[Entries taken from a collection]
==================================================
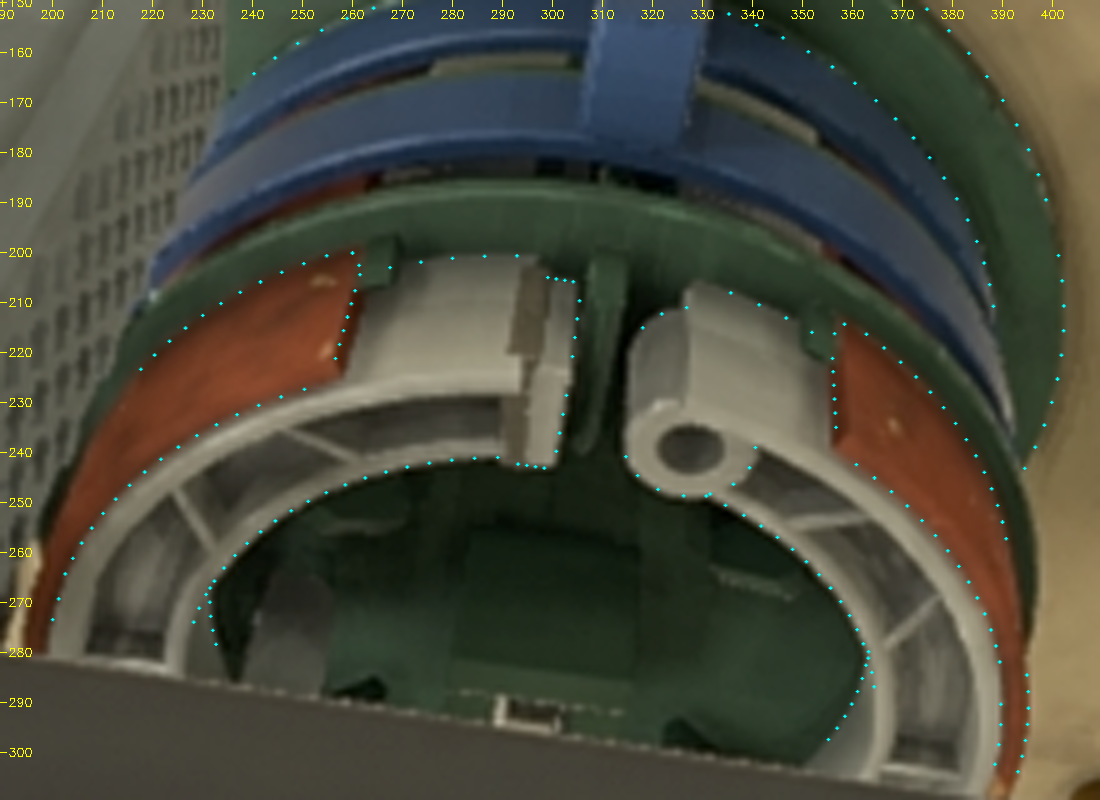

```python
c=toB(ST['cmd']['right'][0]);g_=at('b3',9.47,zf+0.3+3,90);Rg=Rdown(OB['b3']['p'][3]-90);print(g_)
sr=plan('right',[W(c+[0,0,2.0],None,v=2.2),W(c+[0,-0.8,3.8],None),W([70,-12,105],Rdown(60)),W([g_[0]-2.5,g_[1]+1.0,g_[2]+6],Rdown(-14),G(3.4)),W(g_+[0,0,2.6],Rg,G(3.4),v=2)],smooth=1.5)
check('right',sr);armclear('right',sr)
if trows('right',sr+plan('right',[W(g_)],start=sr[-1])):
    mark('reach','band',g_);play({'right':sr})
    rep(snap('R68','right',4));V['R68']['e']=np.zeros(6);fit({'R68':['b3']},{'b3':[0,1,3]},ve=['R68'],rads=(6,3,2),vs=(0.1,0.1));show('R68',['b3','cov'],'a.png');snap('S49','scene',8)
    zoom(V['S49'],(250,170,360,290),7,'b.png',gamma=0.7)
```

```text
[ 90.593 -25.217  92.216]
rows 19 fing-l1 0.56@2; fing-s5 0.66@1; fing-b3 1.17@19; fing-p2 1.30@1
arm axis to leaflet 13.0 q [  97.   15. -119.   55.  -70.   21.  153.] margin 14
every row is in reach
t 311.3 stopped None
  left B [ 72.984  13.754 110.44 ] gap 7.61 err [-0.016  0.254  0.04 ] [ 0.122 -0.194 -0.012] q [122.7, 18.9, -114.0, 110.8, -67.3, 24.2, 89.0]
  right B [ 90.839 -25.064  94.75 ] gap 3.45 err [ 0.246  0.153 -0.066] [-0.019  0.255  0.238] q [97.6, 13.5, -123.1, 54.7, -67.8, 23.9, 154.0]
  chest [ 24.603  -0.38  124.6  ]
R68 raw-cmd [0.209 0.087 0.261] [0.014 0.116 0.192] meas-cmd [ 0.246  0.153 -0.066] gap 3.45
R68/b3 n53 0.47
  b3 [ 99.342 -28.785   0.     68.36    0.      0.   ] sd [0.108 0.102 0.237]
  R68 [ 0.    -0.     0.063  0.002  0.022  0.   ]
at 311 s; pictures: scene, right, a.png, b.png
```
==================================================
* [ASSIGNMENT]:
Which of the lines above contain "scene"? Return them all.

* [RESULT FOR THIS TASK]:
    rep(snap('R68','right',4));V['R68']['e']=np.zeros(6);fit({'R68':['b3']},{'b3':[0,1,3]},ve=['R68'],rads=(6,3,2),vs=(0.1,0.1));show('R68',['b3','cov'],'a.png');snap('S49','scene',8)
at 311 s; pictures: scene, right, a.png, b.png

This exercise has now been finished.